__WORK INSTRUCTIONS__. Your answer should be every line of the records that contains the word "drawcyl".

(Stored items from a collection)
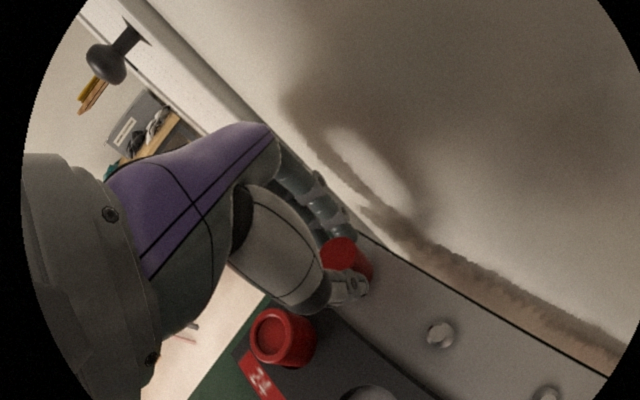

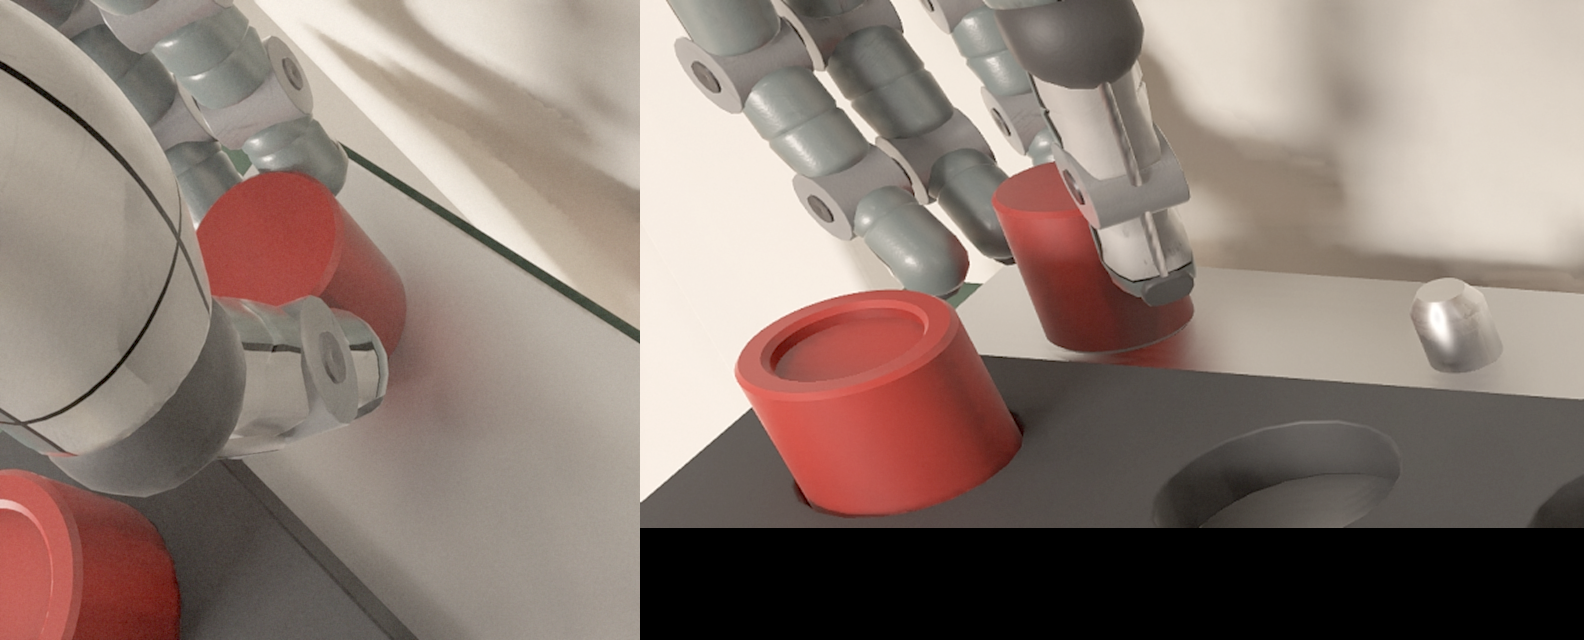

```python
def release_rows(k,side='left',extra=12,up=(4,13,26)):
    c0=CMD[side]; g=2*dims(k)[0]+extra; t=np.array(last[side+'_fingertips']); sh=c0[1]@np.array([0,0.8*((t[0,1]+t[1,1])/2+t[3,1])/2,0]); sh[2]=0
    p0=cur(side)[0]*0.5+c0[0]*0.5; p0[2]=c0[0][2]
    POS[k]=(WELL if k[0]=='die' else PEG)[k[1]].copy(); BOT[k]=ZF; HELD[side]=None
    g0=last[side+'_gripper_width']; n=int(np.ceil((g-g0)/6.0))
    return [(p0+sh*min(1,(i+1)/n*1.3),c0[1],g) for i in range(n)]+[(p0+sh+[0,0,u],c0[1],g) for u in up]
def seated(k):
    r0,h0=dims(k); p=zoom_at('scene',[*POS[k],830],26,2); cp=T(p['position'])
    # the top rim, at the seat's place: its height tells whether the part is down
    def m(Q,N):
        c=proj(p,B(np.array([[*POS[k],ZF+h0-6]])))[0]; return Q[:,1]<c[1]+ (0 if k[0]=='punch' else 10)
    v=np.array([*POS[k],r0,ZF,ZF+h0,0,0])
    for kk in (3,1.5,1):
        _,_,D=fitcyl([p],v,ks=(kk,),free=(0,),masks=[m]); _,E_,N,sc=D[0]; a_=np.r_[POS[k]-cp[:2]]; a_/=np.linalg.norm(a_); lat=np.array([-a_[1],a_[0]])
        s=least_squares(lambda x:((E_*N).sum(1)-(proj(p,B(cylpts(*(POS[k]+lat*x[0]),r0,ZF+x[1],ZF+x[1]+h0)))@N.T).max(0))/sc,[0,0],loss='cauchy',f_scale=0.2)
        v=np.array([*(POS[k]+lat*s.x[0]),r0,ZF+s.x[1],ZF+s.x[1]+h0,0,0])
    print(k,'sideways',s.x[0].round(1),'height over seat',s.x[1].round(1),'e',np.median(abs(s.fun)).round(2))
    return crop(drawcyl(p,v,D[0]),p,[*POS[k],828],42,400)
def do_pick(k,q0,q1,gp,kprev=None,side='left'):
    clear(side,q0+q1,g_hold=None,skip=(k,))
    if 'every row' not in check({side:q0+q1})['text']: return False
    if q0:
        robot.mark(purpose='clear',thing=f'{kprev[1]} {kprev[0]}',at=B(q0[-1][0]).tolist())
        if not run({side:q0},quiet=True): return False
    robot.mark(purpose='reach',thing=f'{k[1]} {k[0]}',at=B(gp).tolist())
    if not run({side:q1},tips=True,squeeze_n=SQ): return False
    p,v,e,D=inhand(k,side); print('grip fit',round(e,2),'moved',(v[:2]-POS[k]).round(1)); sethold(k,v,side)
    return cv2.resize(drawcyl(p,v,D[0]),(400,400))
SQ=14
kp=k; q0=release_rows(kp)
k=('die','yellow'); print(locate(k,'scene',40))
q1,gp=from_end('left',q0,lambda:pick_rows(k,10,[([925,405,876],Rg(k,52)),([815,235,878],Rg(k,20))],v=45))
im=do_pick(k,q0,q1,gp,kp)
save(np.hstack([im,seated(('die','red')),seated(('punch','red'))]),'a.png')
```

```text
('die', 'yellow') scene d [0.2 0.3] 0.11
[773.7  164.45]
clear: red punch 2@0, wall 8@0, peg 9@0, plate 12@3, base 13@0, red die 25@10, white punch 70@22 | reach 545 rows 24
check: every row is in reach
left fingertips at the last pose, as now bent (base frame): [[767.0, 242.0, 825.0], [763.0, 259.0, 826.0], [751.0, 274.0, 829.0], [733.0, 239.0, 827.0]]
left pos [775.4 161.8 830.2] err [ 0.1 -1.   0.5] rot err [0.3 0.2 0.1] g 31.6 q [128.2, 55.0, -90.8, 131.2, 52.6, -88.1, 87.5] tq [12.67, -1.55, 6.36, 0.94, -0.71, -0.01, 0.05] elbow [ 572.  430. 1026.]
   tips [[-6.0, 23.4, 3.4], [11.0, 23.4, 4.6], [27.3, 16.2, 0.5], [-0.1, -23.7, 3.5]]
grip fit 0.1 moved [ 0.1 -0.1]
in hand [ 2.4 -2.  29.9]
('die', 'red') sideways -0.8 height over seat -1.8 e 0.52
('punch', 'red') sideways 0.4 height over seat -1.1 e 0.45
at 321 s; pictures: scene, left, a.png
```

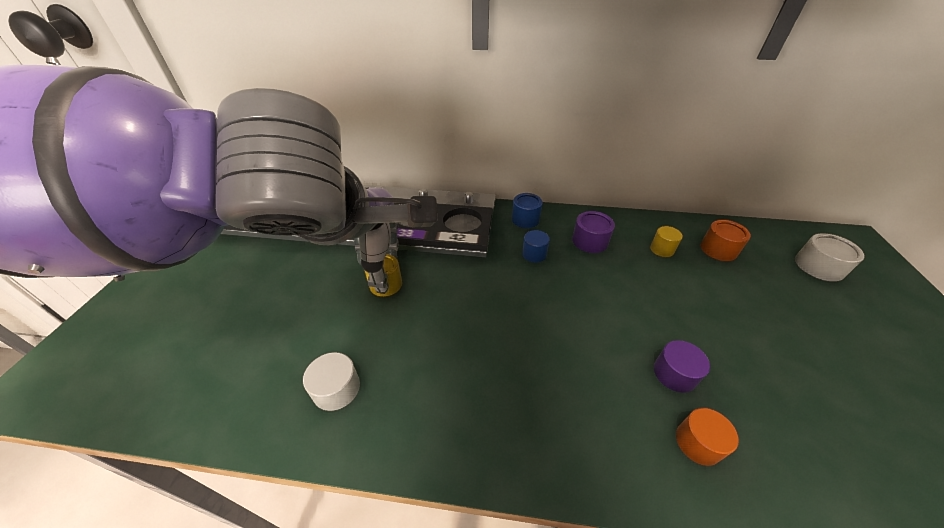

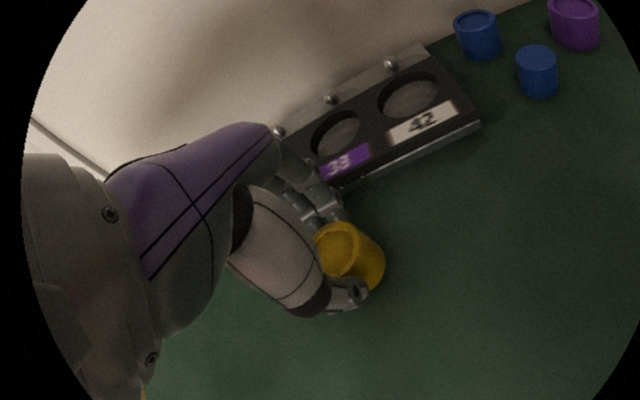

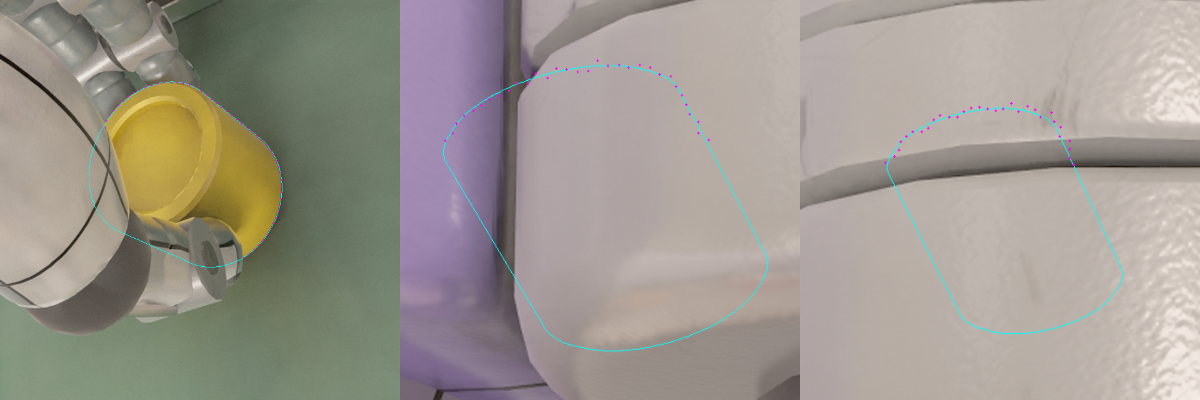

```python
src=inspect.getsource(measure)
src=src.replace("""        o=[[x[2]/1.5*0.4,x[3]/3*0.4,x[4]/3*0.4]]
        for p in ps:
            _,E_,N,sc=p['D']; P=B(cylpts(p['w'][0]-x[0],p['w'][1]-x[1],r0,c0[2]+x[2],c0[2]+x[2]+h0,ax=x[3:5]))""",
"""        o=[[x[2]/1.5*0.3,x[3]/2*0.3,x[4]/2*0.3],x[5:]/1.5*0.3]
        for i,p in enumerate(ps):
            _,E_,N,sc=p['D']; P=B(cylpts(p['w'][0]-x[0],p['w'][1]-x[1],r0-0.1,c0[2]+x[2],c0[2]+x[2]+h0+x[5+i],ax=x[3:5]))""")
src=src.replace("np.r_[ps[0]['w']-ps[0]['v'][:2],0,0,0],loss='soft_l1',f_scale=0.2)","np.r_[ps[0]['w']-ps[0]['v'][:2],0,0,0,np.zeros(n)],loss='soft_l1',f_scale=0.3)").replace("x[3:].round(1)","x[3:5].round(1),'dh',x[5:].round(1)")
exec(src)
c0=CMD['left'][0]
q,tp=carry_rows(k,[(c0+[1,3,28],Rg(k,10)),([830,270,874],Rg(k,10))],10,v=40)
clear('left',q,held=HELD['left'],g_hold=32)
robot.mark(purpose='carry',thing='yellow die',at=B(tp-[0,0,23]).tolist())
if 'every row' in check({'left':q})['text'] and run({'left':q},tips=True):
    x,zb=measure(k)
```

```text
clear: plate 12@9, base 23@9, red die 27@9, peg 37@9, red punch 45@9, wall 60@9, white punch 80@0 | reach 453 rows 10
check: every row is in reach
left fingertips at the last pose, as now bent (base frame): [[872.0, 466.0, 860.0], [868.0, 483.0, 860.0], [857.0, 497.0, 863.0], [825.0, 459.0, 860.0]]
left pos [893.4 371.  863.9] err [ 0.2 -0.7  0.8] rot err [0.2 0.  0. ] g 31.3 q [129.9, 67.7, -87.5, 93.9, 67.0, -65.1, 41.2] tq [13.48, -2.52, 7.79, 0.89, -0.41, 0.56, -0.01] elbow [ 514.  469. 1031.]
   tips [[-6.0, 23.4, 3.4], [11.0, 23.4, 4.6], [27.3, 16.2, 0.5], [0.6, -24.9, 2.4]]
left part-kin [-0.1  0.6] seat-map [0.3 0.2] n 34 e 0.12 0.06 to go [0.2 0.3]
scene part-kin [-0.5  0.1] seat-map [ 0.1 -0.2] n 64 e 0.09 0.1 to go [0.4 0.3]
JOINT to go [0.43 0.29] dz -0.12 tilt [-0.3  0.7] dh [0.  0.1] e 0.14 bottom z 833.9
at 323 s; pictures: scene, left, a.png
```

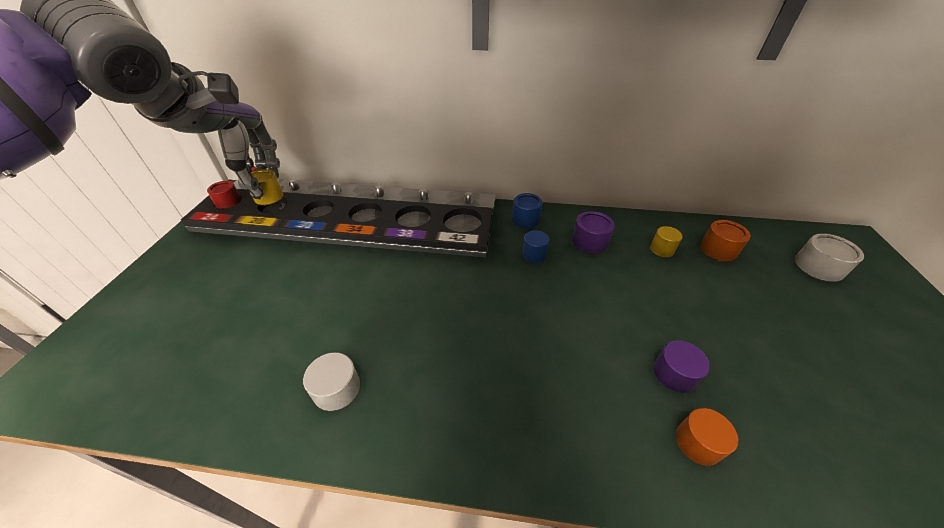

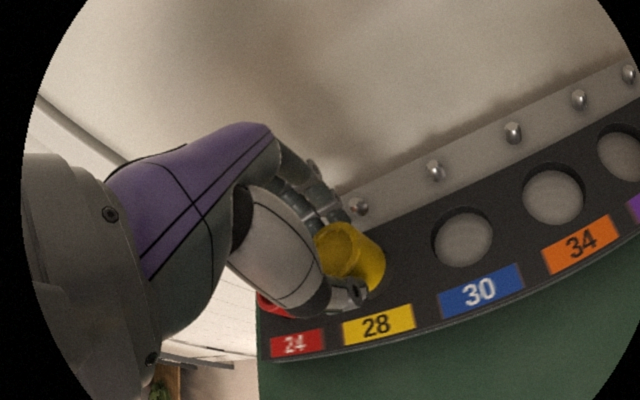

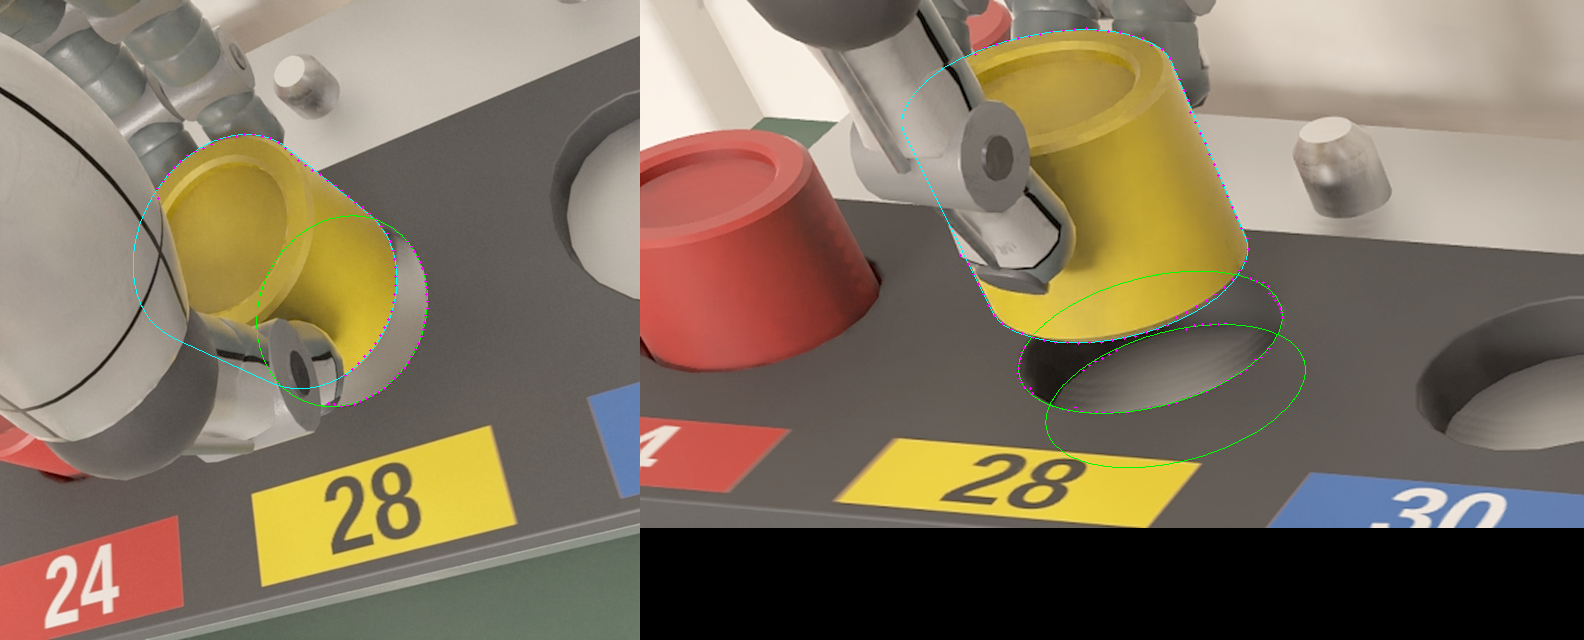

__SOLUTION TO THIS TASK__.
    return crop(drawcyl(p,v,D[0]),p,[*POS[k],828],42,400)
    return cv2.resize(drawcyl(p,v,D[0]),(400,400))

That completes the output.